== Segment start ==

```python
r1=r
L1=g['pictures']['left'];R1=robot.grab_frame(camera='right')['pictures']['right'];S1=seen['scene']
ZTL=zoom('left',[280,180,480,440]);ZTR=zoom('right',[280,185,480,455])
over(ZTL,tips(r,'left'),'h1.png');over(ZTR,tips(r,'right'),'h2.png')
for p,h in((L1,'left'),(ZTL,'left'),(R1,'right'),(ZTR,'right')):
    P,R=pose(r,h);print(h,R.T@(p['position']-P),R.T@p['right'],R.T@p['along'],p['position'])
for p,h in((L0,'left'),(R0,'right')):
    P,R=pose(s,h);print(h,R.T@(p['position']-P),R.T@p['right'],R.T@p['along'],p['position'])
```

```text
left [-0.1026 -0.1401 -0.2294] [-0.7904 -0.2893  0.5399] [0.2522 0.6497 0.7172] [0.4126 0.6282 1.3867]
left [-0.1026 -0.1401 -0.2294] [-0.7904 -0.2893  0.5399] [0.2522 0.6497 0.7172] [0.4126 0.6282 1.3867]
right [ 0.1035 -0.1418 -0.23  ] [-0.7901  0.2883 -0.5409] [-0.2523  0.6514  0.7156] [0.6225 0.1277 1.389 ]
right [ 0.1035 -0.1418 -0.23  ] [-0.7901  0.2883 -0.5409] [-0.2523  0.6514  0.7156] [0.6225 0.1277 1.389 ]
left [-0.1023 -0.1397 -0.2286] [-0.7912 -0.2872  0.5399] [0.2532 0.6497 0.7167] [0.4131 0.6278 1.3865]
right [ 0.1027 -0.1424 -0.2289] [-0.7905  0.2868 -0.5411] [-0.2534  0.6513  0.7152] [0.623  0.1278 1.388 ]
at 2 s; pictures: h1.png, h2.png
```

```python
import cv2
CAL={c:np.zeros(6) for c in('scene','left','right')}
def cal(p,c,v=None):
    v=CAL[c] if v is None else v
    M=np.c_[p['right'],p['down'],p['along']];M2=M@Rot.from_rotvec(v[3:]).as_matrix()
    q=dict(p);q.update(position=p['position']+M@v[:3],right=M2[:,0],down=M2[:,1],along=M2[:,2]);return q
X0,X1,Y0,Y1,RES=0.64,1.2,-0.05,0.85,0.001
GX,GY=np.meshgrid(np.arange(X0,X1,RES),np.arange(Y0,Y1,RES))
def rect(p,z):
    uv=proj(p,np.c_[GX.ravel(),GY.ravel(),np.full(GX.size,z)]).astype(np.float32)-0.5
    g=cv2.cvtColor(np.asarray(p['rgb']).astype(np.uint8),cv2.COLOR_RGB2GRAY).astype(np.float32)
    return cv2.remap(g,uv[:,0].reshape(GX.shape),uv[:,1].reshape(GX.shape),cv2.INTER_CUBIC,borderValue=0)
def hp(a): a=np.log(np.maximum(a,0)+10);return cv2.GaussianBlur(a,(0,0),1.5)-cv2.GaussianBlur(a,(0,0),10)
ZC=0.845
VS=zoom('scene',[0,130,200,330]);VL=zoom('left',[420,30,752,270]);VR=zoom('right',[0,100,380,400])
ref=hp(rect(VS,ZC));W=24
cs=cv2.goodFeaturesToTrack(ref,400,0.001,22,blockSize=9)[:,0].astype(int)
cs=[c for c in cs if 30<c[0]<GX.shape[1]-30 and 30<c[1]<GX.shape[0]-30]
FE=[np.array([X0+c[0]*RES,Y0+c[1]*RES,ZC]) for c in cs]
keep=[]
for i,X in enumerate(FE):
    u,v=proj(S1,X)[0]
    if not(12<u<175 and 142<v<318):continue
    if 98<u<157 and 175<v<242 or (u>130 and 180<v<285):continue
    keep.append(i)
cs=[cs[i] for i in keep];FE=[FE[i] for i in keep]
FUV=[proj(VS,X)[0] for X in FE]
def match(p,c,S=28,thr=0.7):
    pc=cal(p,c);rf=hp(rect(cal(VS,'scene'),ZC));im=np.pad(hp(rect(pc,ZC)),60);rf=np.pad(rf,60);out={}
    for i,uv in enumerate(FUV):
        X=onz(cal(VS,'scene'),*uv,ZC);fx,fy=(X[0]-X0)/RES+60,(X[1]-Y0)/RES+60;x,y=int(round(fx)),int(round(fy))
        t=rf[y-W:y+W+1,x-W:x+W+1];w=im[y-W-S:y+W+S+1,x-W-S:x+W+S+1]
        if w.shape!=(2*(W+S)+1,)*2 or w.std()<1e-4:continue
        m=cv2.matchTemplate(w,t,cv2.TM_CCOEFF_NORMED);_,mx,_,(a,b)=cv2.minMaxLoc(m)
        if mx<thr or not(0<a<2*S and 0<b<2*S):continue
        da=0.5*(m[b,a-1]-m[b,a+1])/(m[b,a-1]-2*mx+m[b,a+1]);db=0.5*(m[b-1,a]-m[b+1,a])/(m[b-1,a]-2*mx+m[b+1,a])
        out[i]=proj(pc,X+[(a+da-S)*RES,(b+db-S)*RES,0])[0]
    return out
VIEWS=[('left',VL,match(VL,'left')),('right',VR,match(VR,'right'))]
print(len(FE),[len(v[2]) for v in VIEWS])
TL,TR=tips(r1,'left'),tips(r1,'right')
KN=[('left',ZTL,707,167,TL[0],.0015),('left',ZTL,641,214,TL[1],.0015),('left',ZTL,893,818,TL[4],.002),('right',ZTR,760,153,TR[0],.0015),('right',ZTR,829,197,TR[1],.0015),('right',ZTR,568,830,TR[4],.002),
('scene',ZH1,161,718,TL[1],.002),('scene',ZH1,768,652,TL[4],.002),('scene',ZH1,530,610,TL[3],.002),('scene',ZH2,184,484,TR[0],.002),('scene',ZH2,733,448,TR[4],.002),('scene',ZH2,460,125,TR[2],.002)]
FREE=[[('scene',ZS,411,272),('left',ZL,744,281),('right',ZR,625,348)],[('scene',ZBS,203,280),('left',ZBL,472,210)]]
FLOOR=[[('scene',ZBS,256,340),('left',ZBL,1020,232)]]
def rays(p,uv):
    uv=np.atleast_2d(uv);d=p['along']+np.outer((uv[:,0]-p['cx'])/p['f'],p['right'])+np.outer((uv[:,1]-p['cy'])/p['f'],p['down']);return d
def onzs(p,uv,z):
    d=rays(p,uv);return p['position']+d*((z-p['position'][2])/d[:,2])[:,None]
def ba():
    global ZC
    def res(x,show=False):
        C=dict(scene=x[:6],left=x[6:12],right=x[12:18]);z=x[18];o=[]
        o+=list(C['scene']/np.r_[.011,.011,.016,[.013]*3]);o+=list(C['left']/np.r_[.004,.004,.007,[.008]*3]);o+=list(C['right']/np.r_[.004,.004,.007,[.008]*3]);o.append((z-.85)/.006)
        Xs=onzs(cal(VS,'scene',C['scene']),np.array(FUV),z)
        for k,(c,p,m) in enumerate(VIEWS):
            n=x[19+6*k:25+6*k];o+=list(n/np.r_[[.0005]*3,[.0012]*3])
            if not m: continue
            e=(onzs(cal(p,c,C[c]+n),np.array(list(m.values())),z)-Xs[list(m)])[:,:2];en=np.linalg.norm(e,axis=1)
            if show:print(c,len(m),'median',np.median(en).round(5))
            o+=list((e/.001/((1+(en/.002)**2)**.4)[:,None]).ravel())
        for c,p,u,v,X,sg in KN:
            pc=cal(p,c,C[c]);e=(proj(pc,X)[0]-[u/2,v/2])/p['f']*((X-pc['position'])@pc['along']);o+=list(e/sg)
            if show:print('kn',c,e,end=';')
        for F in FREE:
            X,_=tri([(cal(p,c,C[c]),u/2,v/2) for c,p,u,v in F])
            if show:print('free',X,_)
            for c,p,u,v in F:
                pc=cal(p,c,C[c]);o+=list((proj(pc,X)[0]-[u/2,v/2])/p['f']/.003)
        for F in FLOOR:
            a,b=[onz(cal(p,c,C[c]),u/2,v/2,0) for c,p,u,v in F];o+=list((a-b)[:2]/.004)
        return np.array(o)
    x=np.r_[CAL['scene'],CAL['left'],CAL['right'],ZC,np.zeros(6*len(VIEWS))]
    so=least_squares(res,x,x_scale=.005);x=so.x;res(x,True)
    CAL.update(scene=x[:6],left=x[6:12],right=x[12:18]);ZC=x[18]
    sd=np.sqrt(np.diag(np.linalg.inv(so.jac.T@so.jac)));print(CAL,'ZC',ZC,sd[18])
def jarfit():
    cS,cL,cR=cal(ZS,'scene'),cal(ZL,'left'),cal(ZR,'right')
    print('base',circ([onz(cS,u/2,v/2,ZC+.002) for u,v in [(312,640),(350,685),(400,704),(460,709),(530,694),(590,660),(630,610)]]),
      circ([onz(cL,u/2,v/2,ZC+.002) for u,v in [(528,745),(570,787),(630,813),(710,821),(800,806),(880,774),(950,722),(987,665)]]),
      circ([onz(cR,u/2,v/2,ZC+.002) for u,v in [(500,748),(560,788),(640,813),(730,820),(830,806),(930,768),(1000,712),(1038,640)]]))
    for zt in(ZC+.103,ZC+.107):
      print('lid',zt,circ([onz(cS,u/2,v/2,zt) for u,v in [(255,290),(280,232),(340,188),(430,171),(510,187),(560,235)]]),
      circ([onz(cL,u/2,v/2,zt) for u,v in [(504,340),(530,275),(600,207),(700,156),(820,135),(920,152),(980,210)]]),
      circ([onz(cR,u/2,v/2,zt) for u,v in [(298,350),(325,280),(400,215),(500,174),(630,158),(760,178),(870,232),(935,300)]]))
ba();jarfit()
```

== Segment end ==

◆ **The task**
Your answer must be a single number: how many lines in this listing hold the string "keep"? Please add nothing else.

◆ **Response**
3